Esperamos que se saiba homenagear João Bénard da Costa, permitindo a continuação da sua obra. Por Passa Palavra
Várias gerações de portugueses devem o seu gosto e a sua descoberta do Cinema ao João Bénard da Costa e – não só mas sobretudo – à “sua” Cinemateca, onde viveu e trabalhou durante 30 anos.
Aos que se insurgiam contra essa pertença, nela apenas vendo a pequenez da posse e do poder – porque, como ele dizia, um macaco quando se vê ao espelho não pode ver um apóstolo – basta olhar hoje para a Cinemateca Portuguesa (que não recebe um tostão do Orçamento do Estado porque vive das taxas de publicidade das televisões): tem mais de 30.000 títulos, filme e vídeo, a que dá acesso permanente, tanto a pesquisadores como para fins culturais, para além da programação diária em cinco sessões, onde exibe, por ano, mais de mil e trezentos filmes, para mais de sessenta e um mil espectadores; em média preserva e restaura trinta filmes por ano e publica sete novos livros sobre cinema; tem uma biblioteca e um centro de documentação com mais de quinze mil livros e vinte mil fotografias, onde atende, por ano, cerca de mil e quinhentos leitores. Para a renovação do cinema português e do público, acolhe, por mês, cerca de três antestreias de cinema nacional e, desde 2007, tem, no Palácio Foz, a “Cinemateca Júnior”, com actividades e sessões para crianças e jovens. Nas palavras de João Bénard da Costa: “No século XX, alguns começaram a chamar ao cinema Sétima Arte. No século XXI, graças a iniciativas como esta e a um movimento que se alarga em muitos países, esperamos que sejam muitos mais os que façam a mesma descoberta, recuperando uma antiga memória e recriando uma nova imaginação”.

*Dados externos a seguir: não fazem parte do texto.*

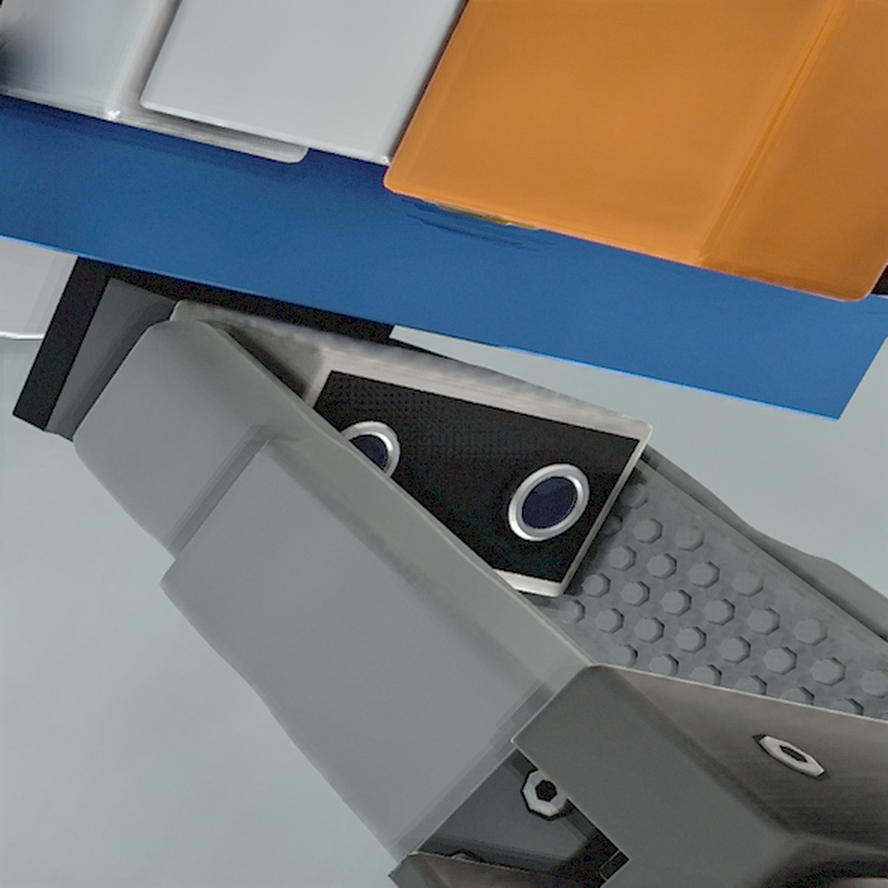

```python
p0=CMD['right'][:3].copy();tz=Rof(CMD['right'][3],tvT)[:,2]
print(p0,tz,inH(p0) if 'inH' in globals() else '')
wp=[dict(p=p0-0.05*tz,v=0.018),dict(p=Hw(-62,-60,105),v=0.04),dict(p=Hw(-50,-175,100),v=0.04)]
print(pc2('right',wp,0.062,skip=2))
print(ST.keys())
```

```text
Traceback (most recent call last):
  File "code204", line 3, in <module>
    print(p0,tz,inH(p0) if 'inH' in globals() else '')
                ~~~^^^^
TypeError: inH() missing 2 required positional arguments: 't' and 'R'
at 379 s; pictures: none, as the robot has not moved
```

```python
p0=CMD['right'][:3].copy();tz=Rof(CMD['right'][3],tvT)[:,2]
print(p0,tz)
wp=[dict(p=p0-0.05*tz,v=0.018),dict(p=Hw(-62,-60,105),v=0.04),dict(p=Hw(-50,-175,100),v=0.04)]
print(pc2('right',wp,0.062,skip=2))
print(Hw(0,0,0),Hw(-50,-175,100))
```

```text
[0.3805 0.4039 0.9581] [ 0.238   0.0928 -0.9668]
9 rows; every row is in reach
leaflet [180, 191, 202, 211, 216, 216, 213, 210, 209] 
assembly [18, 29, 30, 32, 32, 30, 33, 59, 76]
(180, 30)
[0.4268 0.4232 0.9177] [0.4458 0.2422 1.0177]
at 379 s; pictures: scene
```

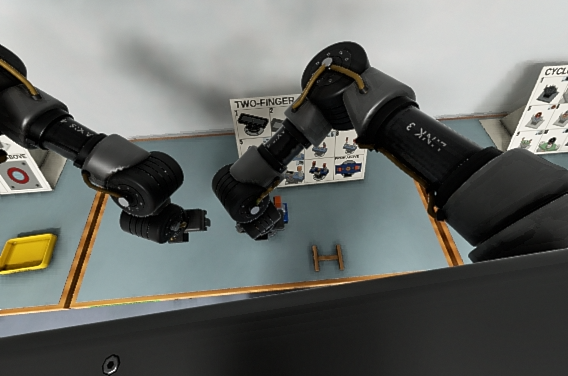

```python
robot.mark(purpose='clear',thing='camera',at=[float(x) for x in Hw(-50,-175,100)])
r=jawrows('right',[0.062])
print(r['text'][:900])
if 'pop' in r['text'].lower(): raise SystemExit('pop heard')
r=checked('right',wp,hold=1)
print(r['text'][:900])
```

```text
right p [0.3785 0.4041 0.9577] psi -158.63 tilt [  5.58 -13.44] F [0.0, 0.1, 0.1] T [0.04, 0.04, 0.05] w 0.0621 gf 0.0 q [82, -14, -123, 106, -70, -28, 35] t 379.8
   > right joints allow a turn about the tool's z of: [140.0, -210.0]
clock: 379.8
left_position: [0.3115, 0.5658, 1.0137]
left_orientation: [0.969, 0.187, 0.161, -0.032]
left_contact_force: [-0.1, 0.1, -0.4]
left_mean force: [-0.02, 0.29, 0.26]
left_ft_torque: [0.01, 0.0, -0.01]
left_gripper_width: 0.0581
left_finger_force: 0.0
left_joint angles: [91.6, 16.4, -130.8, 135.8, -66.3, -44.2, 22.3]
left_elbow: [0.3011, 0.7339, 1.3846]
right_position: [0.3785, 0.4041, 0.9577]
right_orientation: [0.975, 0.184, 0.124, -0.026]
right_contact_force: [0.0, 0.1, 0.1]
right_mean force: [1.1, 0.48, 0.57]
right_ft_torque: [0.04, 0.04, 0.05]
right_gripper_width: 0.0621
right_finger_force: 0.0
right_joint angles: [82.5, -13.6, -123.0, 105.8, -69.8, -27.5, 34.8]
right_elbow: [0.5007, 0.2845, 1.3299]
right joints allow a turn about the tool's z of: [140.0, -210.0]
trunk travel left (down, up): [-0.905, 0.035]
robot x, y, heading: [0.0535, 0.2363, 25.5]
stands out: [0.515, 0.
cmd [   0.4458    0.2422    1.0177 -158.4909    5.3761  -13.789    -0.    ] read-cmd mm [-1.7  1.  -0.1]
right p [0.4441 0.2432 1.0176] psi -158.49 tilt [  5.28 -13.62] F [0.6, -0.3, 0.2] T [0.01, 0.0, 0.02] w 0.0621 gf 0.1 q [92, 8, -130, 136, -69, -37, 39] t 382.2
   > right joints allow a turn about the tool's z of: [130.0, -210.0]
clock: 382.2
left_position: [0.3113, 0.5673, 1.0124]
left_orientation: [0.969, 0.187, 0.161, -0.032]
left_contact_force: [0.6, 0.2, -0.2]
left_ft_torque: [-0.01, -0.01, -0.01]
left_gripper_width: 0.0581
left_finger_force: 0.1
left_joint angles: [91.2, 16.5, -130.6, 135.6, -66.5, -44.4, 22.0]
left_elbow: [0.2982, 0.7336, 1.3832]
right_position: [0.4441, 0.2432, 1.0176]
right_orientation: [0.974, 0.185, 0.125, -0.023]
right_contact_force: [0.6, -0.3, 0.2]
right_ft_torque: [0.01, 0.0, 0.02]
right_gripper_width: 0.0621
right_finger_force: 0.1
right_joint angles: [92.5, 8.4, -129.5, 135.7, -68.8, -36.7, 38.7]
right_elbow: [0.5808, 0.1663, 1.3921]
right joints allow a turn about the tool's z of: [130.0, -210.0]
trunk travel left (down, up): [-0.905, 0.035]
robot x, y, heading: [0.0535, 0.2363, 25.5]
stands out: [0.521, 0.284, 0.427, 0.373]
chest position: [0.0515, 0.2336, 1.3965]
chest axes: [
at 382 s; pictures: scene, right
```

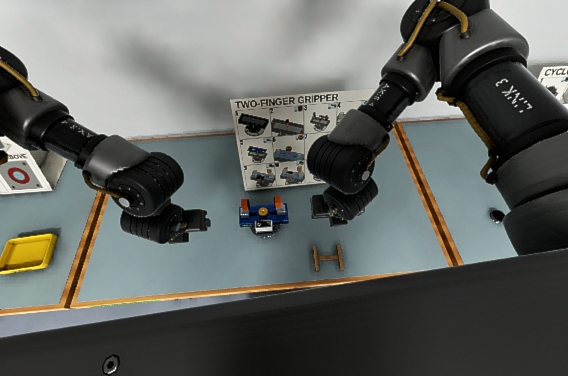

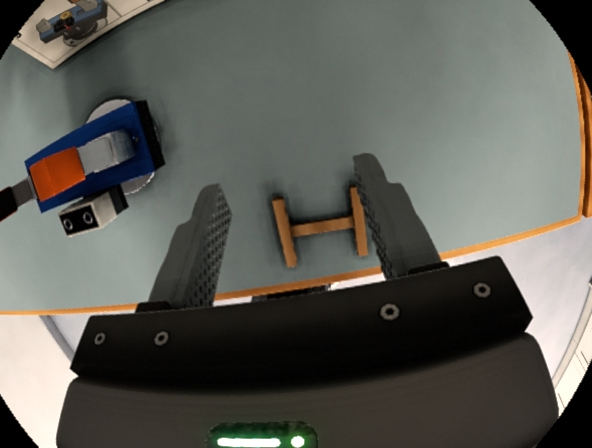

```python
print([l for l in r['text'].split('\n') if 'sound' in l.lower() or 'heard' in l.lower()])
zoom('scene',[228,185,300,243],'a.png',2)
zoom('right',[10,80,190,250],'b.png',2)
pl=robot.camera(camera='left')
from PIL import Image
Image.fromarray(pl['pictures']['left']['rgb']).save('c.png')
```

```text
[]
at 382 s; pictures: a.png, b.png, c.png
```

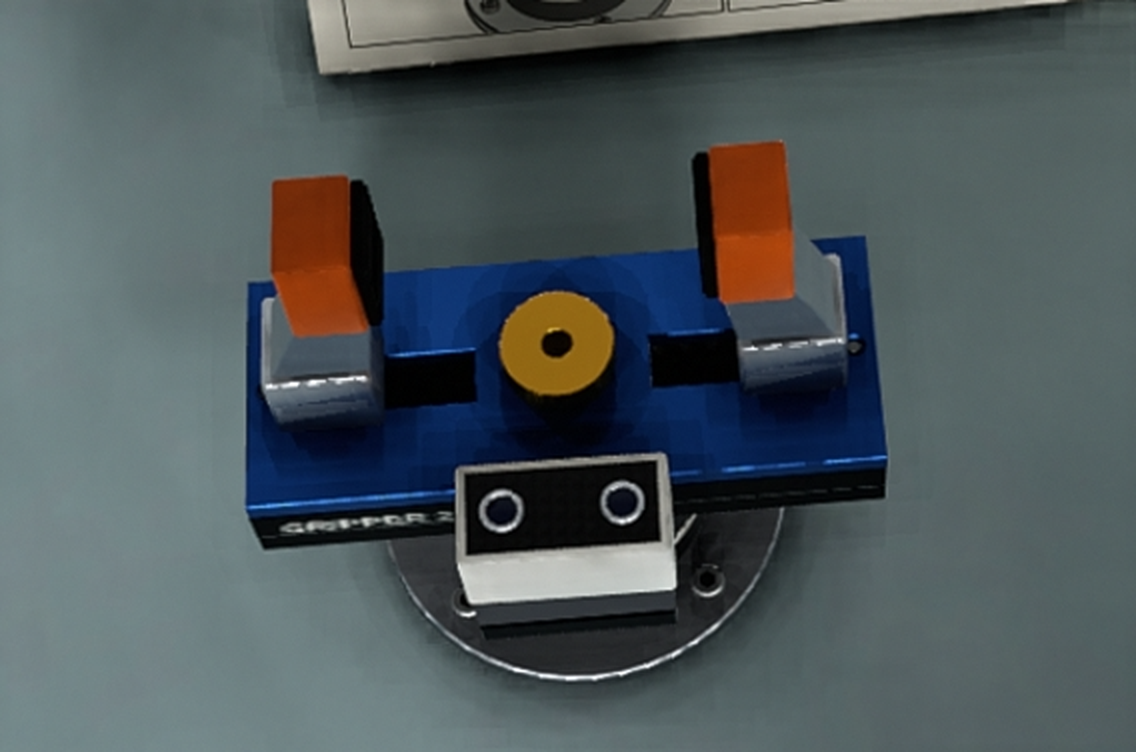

João Bénard da Costa (que agora até saía barato ao Estado porque só recebia a diferença da reforma [aposentadoria] para o ordenado de Director-Geral) fez mais pela cultura do que os sucessivos ministros, institutos e comissões. Apesar disso, a anterior Ministra da Cultura (que confessou “não saber quem era o João Bénard da Costa porque tinha vivido sempre no Porto”) tudo fez para que ele apagasse a luz e fechasse a porta para poder reabri-la aos que aguardam vez. Foi impedida por uma petição com milhares de subscritores, porque há quem entenda não dever conformar-se com perdas, a não ser quando impostas pela definitiva perda. Como agora.
Esperamos que Portugal, que já viu Jorge de Sena, Maria João Pires e tantos outros virarem-lhe as costas, para além dos discursos de circunstância habituais, saiba homenagear realmente João Bénard da Costa, permitindo que se continue a sua obra.
Para que Portugal não venha a ter a Cinemateca que merece.
NOTA BIOGRÁFICA:
João Bénard da Costa não lutou só como director da Cinemateca Portuguesa. Membro de um importante grupo de intelectuais católicos progressistas, de que também fizeram parte Alçada Batista, Helena Vaz da Silva, e os poetas Pedro Támen e M. S. Lourenço, foi impedido de ensinar na Universidade por acção da polícia política do regime salazarista (PIDE). Foi dirigente cineclubista e, em 1963, foi um dos fundadores da importante revista O Tempo e o Modo, que dirigiu até 1970. Foi figura proeminente da oposição à ditadura e à guerra colonial. De uma vasta acção em vários organismos culturais antes de ingressar na Cinemateca Portuguesa, destacamos a divulgação do cinema de qualidade na Fundação Calouste Gulbenkian onde promoveu uma série de importantíssimas Retrospectivas do Cinema, cada uma acompanhada de um excelente catálogo. Colaborador regular de vários jornais e revistas, João Bénard da Costa publicou várias obras de filosofia, pedagogia, viagens e história do cinema. Mas os seus escritos mais conhecidos, além das crónicas na imprensa, são as folhas volantes sobre os filmes exibidos, que sempre fez distribuir aos espectadores das sessões, na Gulbenkian e na Cinemateca.